Ministerie van Buitenlandse Zaken
Aan de Voorzitter van de Tweede Kamer der Staten Generaal Binnenhof 4 Den
Haag Directie Verenigde Naties en Internationale Financiële Instellingen
Afdeling Politieke en Juridische Zaken Bezuidenhoutseweg 67 2594 AC Den
Haag
Datum 22 januari 2002 Auteur Welment van Aardenne
Kenmerk DVF/PJ-014/02 Telefoon 070-3484149
Blad /1 Fax 070-3484817
Bijlage(n) 1 E-mail Welment-van.Aardenne@minbuza.nl
Betreft Beantwoording vragen van het lid Hoekema over het VN
Huurlingenverdrag
Zeer geachte Voorzitter,
Graag bied ik u hierbij de antwoorden aan op de schriftelijke vragen gesteld
door het lid Hoekema over het VN Huurlingenverdrag. Deze vragen werden
ingezonden op 2 januari 2002 met kenmerk 2020204030.

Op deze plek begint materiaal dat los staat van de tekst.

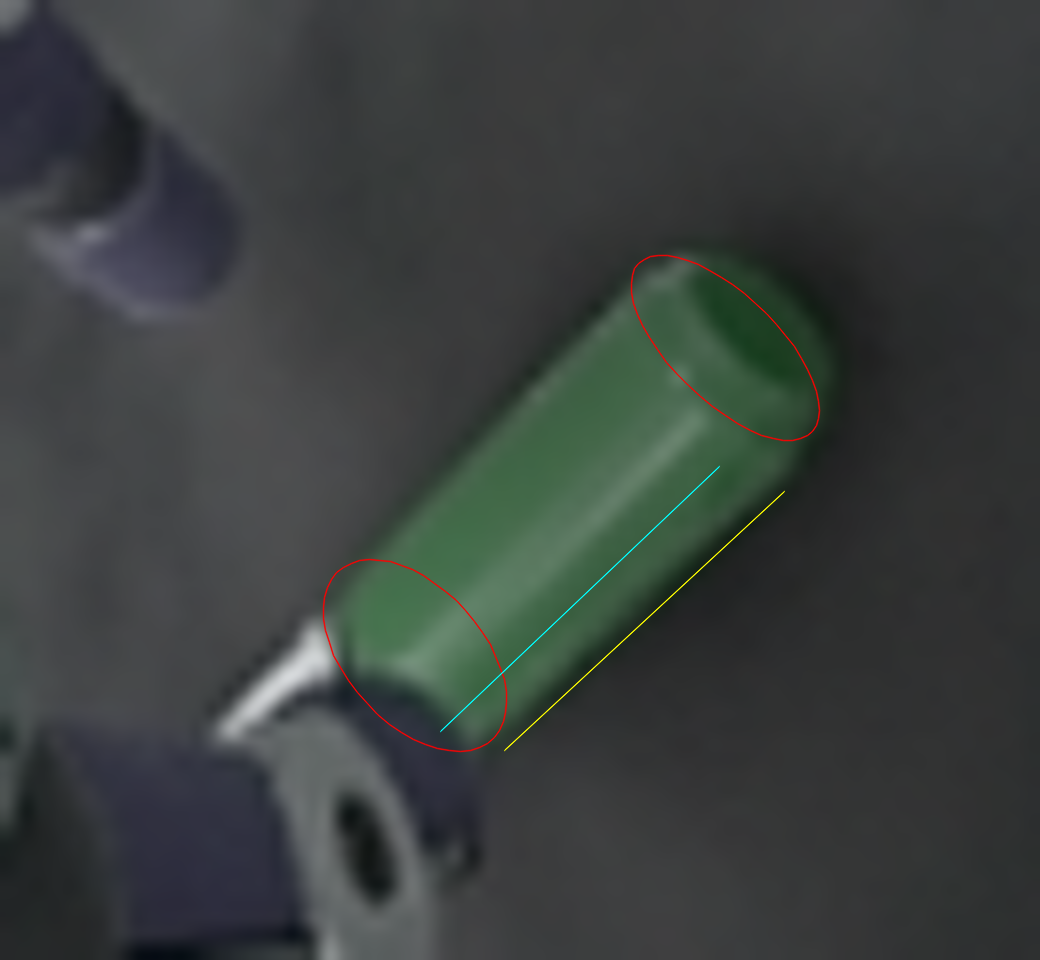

De Minister van Buitenlandse Zaken
Antwoord van de heer Van Aartsen, Minister van Buitenlandse Zaken, op vragen
van het lid Hoekema
Vraag 1
Is Nederland voornemens partij te worden bij het VN-Huurlingenverdrag? Zo
ja, op welke termijn? Zo nee, waarom niet?
Antwoord
Nee. Het op 4 december 1989 totstandgekomen Verdrag tot bestrijding van de
inzet van huurlingen bevat het beginsel van universele jurisdictie. De
Nederlandse regering had indertijd grote twijfel over de opportuniteit van
het opnemen van dit beginsel in het verdrag, in combinatie met het zeer
ruime bereik van de in het verdrag opgenomen delictsomschrij-vingen. Daarom
is toen afgezien van ondertekening van het verdrag en het voorleggen ter
parlementaire goedkeuring, zoals ook aan de Staten-Generaal meegedeeld
(Kamerstukken II 1989/90, 21300 V, nr 78). De regering meent dat deze
bezwaren nog steeds bestaan. Zij is van mening dat waar het gaat om de
problematiek van huurlingen, het humanitair oorlogsrecht en de verdragen ter
bestrijding van terrorisme een afdoend antwoord mogelijk maken. Het verdrag
trad op 20 oktober 2001 in werking. Onder de partijen bij het verdrag
bevindt zich slechts één West-Europese staat, te weten Italië. (Duitsland
heeft wel ondertekend, maar nooit bekrachtigd; het is dus geen partij).
Vraag 2
Is er in de EU discussie geweest over dit Verdrag tegen de achtergrond van
het feit dat kennelijk sommige lidstaten (Duitsland en Italië) al partij
zijn geworden en andere dit niet voornemens zijn? Zo nee, waarom niet? Zo
ja, in welke zin?
Antwoord
Nee, zie antwoord op vraag 1.
Vraag 3
Speelt bij dit Verdrag de problematiek van particuliere strijdkrachten zoals
Sandlines? Heeft Nederland cq. de Europese Unie hierover een positie?
Antwoord
Voor de strafbaarstelling van het recruteren van huurlingen krachtens dit
verdrag zou het niet relevant zijn of dit recruteren door een officiële
overheidsinstantie gebeurt dan wel door een particuliere organisatie. Zoals
uit het antwoord op de vragen 1 en 2 blijkt meent de regering evenwel dat de
verdragen op het gebied van het humanitaire oorlogsrecht en terrorisme
bestrijding voldoende aanknopingspunten bieden voor deze problematiek.